New York Central's insured was sued for personal injuries allegedly caused when he negligently opened his car door and struck the underlying plaintiff. New York Central denied liability coverage under the plaintiffs' personal automobile policy based on its position that the incident was not an "automobile accident", and the plaintiffs commenced this declaratory judgment action for defense and indemnification coverage.

In REVERSING Oneida County Supreme's order granting summary judgment to New York Central and declaring that New York Central has a duty to defend the Hendersons in the underlying personal injury action, the Fourth Department held:
"It is well settled that an insurance company's duty to defend is broader than its duty to indemnify. Indeed, the duty to defend is exceedingly broad and an insurer will be called upon to provide a defense whenever the allegations of the complaint suggest . . . a reasonable possibility of coverage . . . If, liberally construed, the claim is within the embrace of the policy, the insurer must come forward to defend its insured no matter how groundless, false or baseless the suit may be" (Automobile Ins. Co. of Hartford v Cook, 7 NY3d 131, 137 [internal quotation marks omitted]; see Seaboard Sur. Co. v Gillette Co., 64 NY2d 304, 310). Here, the complaint in the underlying action alleges negligent conduct covered by the policy issued by NYCM, and thus we agree with plaintiffs that NYCM has a duty to defend them in that action. We reject NYCM's contention that the allegations in the underlying complaint do not fall within the meaning of the term "automobile accident" in the policy. Indeed, the policy does not define that term, and all insurance policies covering vehicles in New York must, at a minimum, cover "injuries to person or property resulting from negligence in the use or operation of such vehicle" (Vehicle and Traffic Law § 388 [1]; see § 388 [4]; see also 11 NYCRR 60-1.1 [a]). We note in any event that the "act of opening the [vehicle] door in order to exit the vehicle constitutes use and operation' of a vehicle pursuant to Vehicle and Traffic Law § 388" (Cohn v Nationwide Mut. Ins. Co., 286 AD2d 699, 700; see generally Argentina v Emery World Wide Delivery Corp., 93 NY2d 554, 558-561), and thus that act " suggests . . . a reasonable possibility of coverage' " that invokes NYCM's duty to defend plaintiffs in the underlying action (Automobile Ins. Co. of Hartford, 7 NY3d at 137).

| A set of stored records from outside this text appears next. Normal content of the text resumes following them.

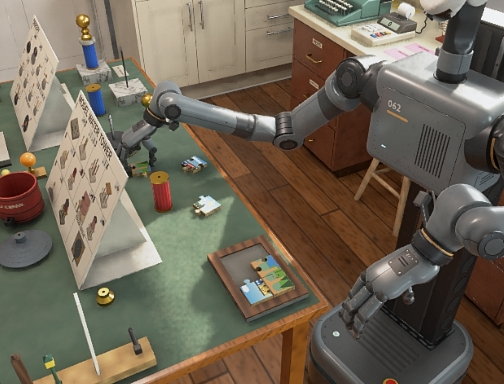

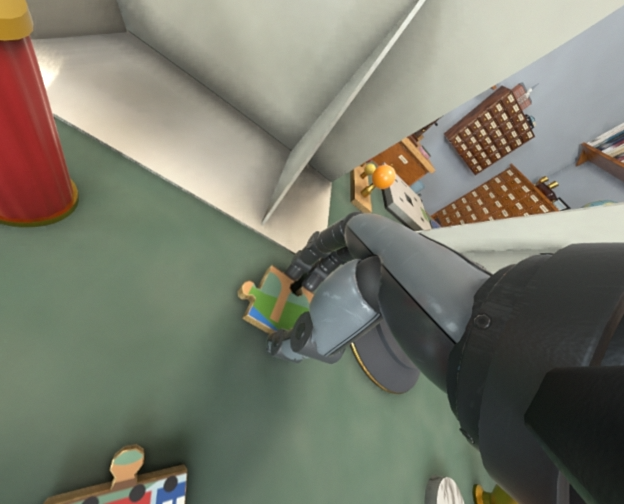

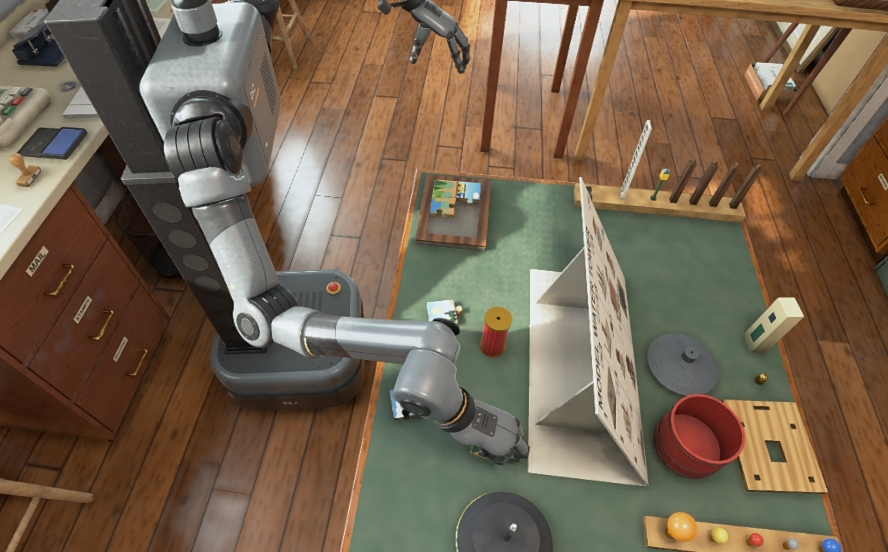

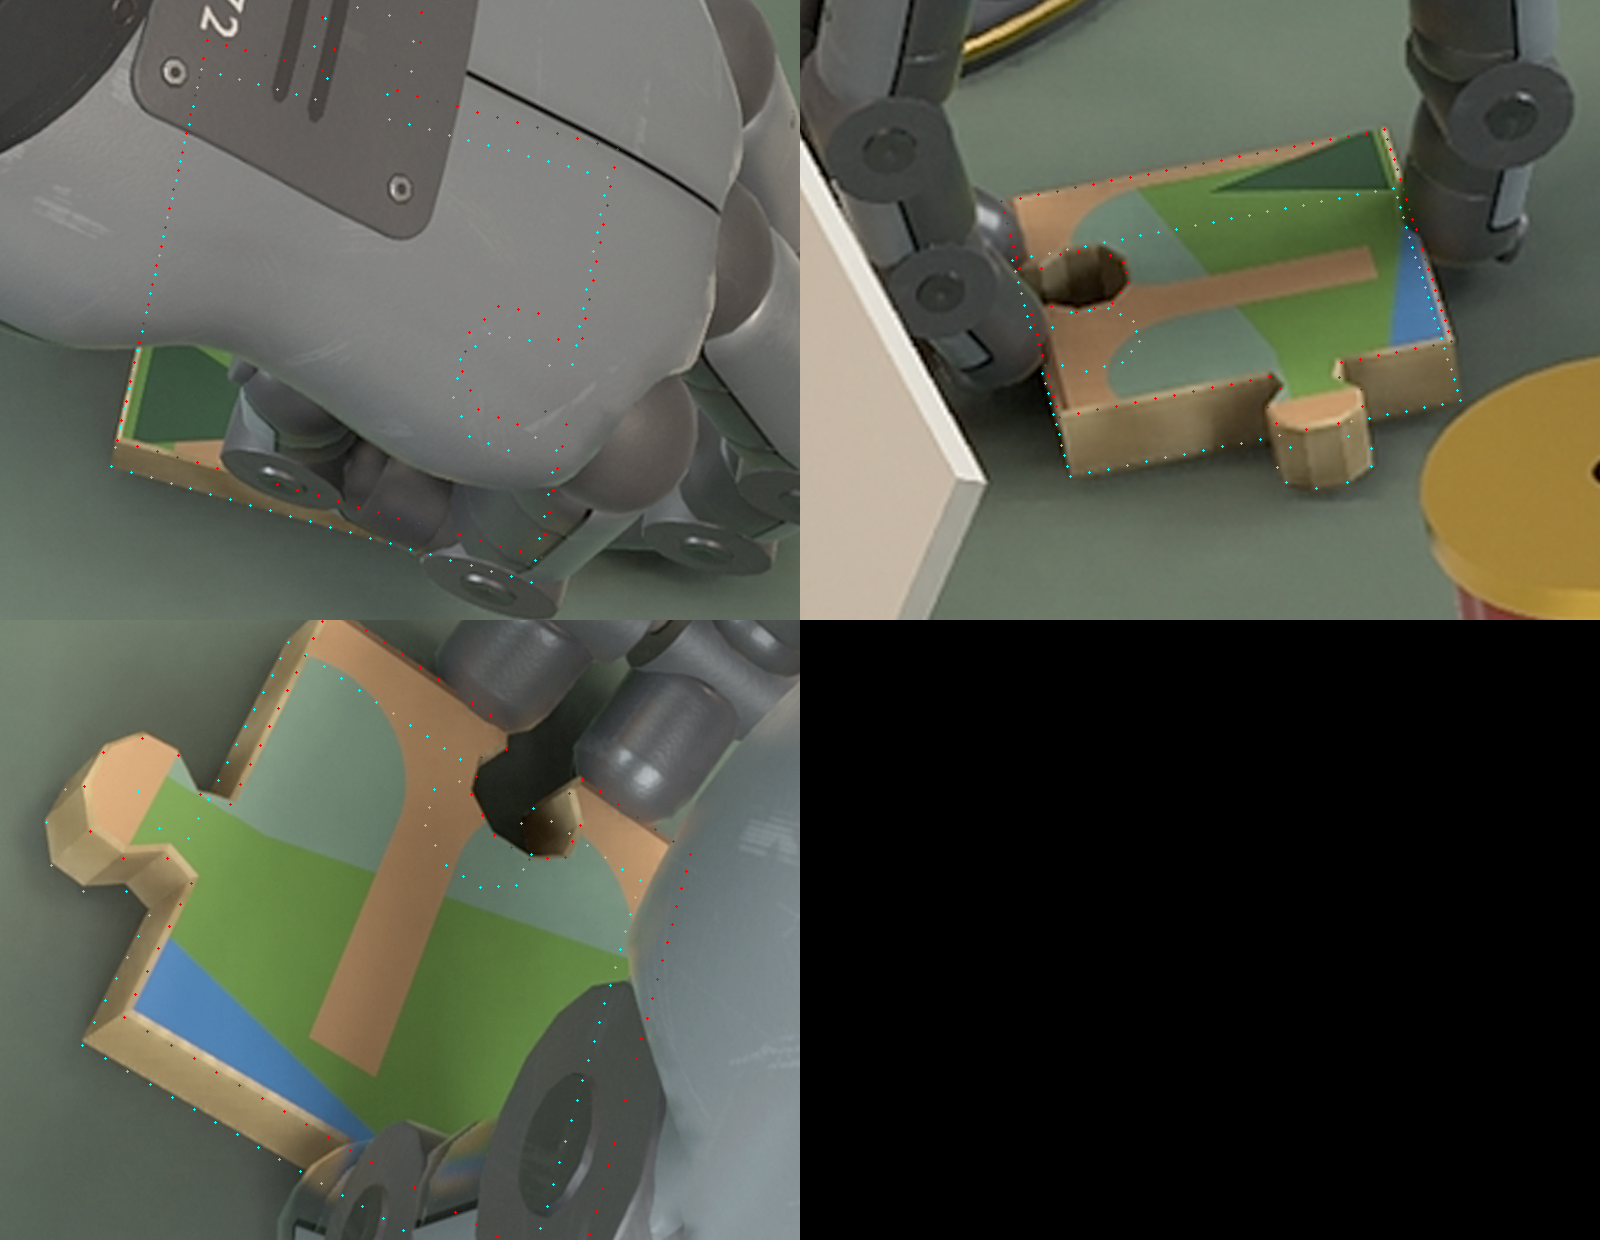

The court further erred in declaring that NYCM has no duty to indemnify plaintiffs. As noted, the complaint in the underlying action alleges negligent conduct on the part of James Henderson and, if he accidentally or negligently caused Prave's injuries while opening the driver's door, that event may be considered an "automobile accident" within the meaning of the policy (see generally Argentina, 93 NY2d at 558-560; Cohn, 286 AD2d at 700-701). The remaining evidence submitted by NYCM in support of its cross motion is insufficient to meet its burden of establishing that it has no duty to indemnify plaintiffs (see generally Alvarez v Prospect Hosp., 68 NY2d 320, 324), and we thus conclude that the court erred in determining as a matter of law that NYCM had no such duty. Rather, "that determination will abide the trial" in the underlying action (Automobile Ins. Co. of Hartford, 7 NY3d at 138).

1 comment:

Anonymous said...

Hope this sends a message to NYCM that they cannot have it their way. It is especially true when this insurance company purchases an adjusting company and thinks the general public will believe that NYCM can be INDEPENDENT in their adjudication of claims and equally important - FAIRNESS?

Congratulations to Mr. Mura for a job well done.